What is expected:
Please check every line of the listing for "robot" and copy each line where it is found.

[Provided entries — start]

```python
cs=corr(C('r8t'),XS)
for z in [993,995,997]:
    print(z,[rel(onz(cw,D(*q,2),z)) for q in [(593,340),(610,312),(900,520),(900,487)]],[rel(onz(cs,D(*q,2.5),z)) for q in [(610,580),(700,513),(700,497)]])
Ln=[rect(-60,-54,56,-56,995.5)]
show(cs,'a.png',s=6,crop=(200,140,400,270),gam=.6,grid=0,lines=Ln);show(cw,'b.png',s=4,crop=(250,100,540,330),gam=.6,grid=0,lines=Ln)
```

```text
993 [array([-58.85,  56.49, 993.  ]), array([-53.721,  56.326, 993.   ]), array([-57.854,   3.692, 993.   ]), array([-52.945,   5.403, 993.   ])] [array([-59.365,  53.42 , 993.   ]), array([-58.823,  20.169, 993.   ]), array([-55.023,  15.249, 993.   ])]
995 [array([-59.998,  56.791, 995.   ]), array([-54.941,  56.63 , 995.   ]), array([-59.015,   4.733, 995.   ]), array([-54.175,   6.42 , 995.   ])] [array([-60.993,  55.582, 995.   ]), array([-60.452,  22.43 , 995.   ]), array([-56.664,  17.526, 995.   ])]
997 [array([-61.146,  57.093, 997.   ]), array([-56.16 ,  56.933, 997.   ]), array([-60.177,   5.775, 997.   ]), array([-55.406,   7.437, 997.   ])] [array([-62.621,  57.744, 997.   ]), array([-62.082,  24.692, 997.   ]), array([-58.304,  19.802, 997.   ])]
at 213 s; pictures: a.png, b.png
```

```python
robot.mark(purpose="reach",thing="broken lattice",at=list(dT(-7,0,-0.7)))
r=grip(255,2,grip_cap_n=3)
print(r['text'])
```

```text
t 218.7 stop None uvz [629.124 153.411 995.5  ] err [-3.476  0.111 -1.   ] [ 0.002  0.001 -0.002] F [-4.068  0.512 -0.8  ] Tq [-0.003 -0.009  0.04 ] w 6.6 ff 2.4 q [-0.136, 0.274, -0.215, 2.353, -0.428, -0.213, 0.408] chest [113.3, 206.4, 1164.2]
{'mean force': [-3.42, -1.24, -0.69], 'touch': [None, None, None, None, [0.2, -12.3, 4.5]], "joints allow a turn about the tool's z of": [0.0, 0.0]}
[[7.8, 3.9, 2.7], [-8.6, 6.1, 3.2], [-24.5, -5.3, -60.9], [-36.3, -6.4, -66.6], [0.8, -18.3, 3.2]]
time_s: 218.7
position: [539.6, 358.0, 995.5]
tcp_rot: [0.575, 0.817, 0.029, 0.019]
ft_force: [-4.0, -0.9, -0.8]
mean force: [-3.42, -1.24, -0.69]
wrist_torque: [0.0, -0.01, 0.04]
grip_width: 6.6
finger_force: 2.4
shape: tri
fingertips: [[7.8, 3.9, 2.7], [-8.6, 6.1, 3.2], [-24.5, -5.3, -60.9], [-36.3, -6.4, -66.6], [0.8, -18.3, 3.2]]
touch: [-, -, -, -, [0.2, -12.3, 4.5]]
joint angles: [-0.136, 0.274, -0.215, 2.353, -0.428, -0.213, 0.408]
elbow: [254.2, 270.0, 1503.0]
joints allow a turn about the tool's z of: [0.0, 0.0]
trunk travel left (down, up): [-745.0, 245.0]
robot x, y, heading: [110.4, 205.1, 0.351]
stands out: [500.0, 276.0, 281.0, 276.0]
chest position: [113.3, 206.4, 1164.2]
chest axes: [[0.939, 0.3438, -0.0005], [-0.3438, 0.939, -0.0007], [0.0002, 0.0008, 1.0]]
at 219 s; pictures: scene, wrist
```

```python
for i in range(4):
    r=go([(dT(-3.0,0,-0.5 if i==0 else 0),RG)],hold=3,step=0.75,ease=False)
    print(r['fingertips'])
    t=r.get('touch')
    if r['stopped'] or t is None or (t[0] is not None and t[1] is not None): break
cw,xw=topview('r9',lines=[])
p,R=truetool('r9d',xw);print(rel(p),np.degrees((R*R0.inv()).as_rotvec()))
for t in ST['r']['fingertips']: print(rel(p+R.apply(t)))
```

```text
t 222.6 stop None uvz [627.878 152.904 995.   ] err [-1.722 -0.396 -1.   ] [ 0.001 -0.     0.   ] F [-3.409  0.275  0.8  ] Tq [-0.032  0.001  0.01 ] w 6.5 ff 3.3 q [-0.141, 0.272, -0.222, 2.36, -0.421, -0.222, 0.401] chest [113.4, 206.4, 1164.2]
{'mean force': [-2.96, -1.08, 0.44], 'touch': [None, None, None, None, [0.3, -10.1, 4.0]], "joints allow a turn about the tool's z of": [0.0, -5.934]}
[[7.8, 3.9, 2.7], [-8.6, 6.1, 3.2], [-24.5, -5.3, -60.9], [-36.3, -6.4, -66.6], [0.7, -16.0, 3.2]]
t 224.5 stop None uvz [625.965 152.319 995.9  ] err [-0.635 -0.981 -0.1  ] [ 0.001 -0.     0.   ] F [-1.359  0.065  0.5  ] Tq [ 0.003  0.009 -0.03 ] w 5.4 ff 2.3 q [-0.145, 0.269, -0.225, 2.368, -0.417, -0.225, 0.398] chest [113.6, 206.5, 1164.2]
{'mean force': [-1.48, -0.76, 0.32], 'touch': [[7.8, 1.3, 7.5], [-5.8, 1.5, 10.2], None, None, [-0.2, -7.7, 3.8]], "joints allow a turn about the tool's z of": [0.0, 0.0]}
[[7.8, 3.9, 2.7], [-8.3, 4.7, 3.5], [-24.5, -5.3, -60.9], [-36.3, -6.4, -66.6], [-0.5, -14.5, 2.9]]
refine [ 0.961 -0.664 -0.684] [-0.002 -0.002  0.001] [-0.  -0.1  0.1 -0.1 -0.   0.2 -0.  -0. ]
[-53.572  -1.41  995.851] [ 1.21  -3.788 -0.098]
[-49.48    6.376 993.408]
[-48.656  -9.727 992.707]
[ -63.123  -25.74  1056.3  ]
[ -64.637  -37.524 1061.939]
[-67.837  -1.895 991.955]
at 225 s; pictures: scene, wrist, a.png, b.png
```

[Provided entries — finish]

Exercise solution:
robot.mark(purpose="reach",thing="broken lattice",at=list(dT(-7,0,-0.7)))
robot x, y, heading: [110.4, 205.1, 0.351]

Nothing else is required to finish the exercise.